How International Law Can Help Solve Ongoing Conflicts
There are dozens of ongoing conflicts, which affect the lives of hundreds of thousands of individuals daily. Some of them are moving towards a negotiated peace settlement, and others continue without much hope for a positive solution in the near future. Often there are external actors involved in such negotiations, such as the UN, EU, states or NGOs. On the one hand, such mediators try to facilitate reaching a compromise between the parties, but, on the other hand, they often come with agendas of their own and may be under an obligation to promote certain international legal rules.
International law, if used appropriately, can facilitate negotiations. First of all, international law can assist in determining the scope of the parties’ claims. Parties can identify the outer limits of reasonable claims on both sides by looking at existing international legal rules in relation to the disputed issues. International law provides a reference point to the parties to assess the strength of their claims, and it can provide the contours of a fair solution.
Secondly, international law has a legitimising effect. Unlike just political, moral, or other similar arguments, international legal arguments carry particular weight because they imply obligation and legitimacy. One example of this is the role of the right to self-determination in a conflict with secessionist claims. What international law says about the self-determination positions of both parties during a conflict is fundamentally relevant to the course of the conflict, and to the outcome with regard to self-determination. If a party has a strong claim to self-determination, it will find it a lot easier to muster up international support.
Third, the externality of international law, in relation to the parties to the conflict, supports its role. It can be easier for the parties to agree on a solution to an issue, if they know that it is required by international law, and not demanded by the opposing side. International law can offer an increasing variety of tools, such as institutional blueprints, capable of assisting the negotiation of conflict endings.
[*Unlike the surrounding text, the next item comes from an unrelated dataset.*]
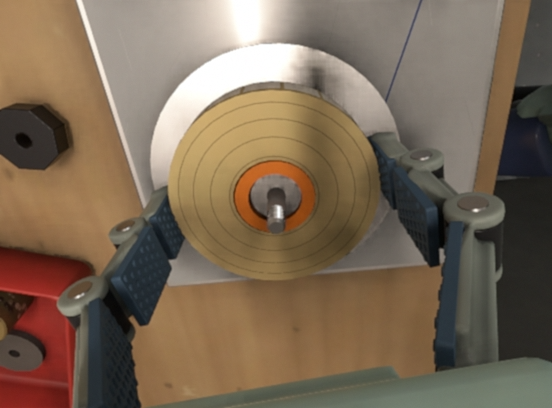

Often it is the mediators that will be bringing international law into the equation, by providing an initial roadmap, based on the main international legal rules that are most pressing in the given conflict.
However, the international law can also hinder peace negotiations. This usually happens due to the very strict insistence by the international actors involved in negotiations on incorporating specific rules. The prime example is the previously considered case of transitional justice. If mediators insist that a comprehensive amnesty provision cannot be included in the peace agreement, the end to the conflict can be pushed further to the future. International law can abolish flexibility in negotiations and lead to negotiations falling apart. Demanding the incorporation of a provision that is culturally unacceptable and has the potential to lead to further conflict should always be considered carefully.
International law can also play a part in determining the content of peace agreements. The mediators involved in peace processes, often insist that certain legal principles are incorporated into the peace settlement. If the agenda of the mediators includes, for example, human rights, good governance, and rule of law, the resulting post-conflict society can be substantially more just that the system that was in place before the conflict started. Including provisions about gender equality, minority protection, non-discrimination, and such like, can help progress the protection of rights in the post-conflict situation.
Of course, it is not only the mediators that advocate for the inclusion of certain rights and principles into the negotiated agreement. One of the sides to the conflict has often suffered widespread and systematic oppression and is therefore fundamentally desirous to include legal guarantees for an improved system into the agreement.
While the provisions of a peace agreement do not come with a guarantee of implementation, and the omission of an issue does not imply that it could not be addressed later on, issues that are not specifically mentioned in an agreement can be difficult to prioritise subsequently.
Summing up, international law can play a substantial role in relation to the need for peace. Accordingly, international law is being invoked more often by mediators, admittedly with mixed results. The parties, too, can use the legitimising effect of international law to advance their claims. And international law can restrain extreme claims and views from the parties’.
Text author is Tiina Pajuste, Lecturer of International and European law at Tallinn University School of Governance, Law and Society.